Rathbones’ James Thomson has claimed he is getting excited about the amount of negativity in the market, as it means a lot of the bad news is already priced in and any surprise from here could drive the upside.
Removing the impact of currency movements, the MSCI World index is down 14.1% so far this year, and 11.7% since the end of March, due to fears of continued high inflation and a potential recession.
Performance of index (local currency) in 2022
Source: FE Analytics
Yet Thomson, who runs the £3.3bn Rathbone Global Opportunities fund, said that even if the global economy were to tip into a recession, the market would be unlikely to fall further as it has already taken the worst-case scenario for granted – which, conversely, gives him grounds to be optimistic.
“I guess what I'm excited about right now is that expectations are so low,” the FE fundinfo Alpha Manager said.
“Investor sentiment is at 30-year lows. Consumer sentiment is at multi-decade lows. The market has already priced in a 70% chance of a recession. We're at peak hawkishness from the Fed. We've gone from one rate rise this year to 10.”
Against such a negative backdrop, he said any positive news would be a surprise to the market.
“In ice hockey lingo, where is the puck going?” he continued. “Just think about a potential de-escalation in Ukraine. Think about China announcing an end to its zero-Covid policy by the end of the year and exiting lockdown. If just some things start to go right, you can really see significant potential upside.”
Much of the pessimism around the macro environment surrounds the high oil price, with fears that the recent spike could usher in an inflationary environment that lasts a decade, just as it did in 1973.
Yet Thomson claimed that with the war in Ukraine partly responsible for the rise, this year may have more in common with 1990 when Iraq invaded Kuwait.
“We had a period of an oil-price spike which led into higher inflation, but it only lasted for six months,” he said. “There was a supply-side response, then the market started to correct itself and equities took off.”
However, in a recent article on Trustnet, Jupiter’s Richard Buxton said environmental, social and governance (ESG) pressure has prevented investment in oil & gas infrastructure over the past decade, making it difficult to ramp up production.
Jacob de Tusch-Lec, manager of the Artemis Global Income fund, warned there were other reasons to be pessimistic, too.
“I wouldn't say this with hundreds of clients in front of me, but I think things are pretty screwed up,” he said.
“Policymakers have done a lot of stuff they haven't done before, and money printing has been allowed to run for a decade.
“Now we have supply-led inflation, which renders policymakers impotent, because what are they going to do? If they hike rates, it is not going to give us more freight capacity on the oceans.”

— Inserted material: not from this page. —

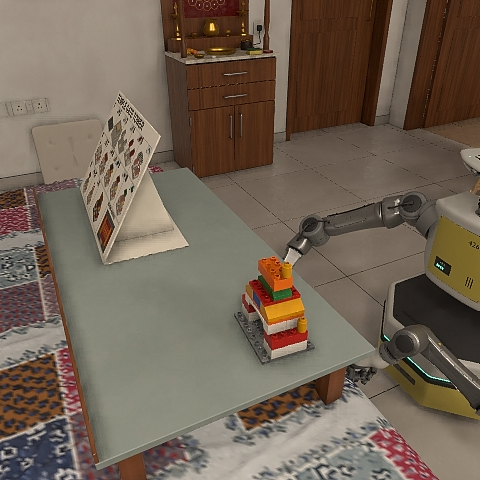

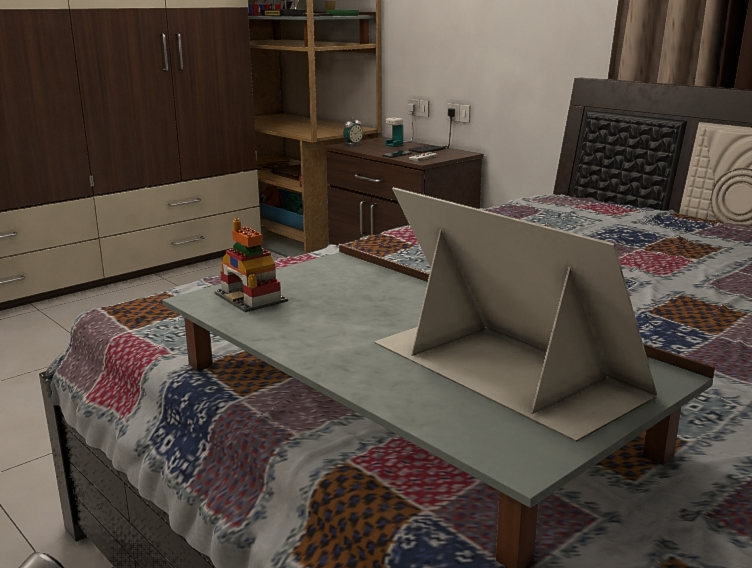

The manager added that the problem with high inflation is its unpredictability: if you knew it was going to be 8% forever, you would price it into your expectations.
However, he said that when people or businesses don’t know how much they will end up paying for transport or energy, for example, they charge a premium for their goods and services to compensate for unexpected costs. In this way, inflation becomes self-perpetuating and difficult to bring back under control.
“I have a feeling, and I could be terribly wrong, that this is the end of an era and it's not going to be in a straight line,” de Tusch-Lec continued. “We have very weak policymakers: they all pretend that they can control the economy, but I think they are almost as worried as we are.”
De Tusch-Lec and Thomson don’t disagree on everything. Thomson admitted the pendulum had swung too far in favour of growth investors in the 15 years to the start of 2022, but said the era of unprofitable, speculative tech was now over.
Performance of indices over 15yrs
Source: FE Analytics
He also said that we could be entering a “golden age” for many old-economy industries, which have underinvested in machinery and equipment over the past 20 years.
De Tusch-Lec added: “For the first time in decades, we're seeing pretty boring areas actually have pricing power.”
Yet Thomson said it would be wrong to claim that growth investing is dead, or to compare this year to 2000 when the dotcom bubble burst: back then, technology was 45.9% of the market, but only 23% of profits, whereas today it is 36% of the market and 32% of profits.
“A lot of these technology companies are deeply ingrained and mission-critical in our lives,” he added.
“Businesses like Microsoft and Adobe are the backbone of our corporate enterprises: they simply don't get paused or switched off, and they are on multiples in their teens. And that will give you some protection for the long term. So the idea that the long-duration nature of their revenue streams is coming to an end, I think is wrong.”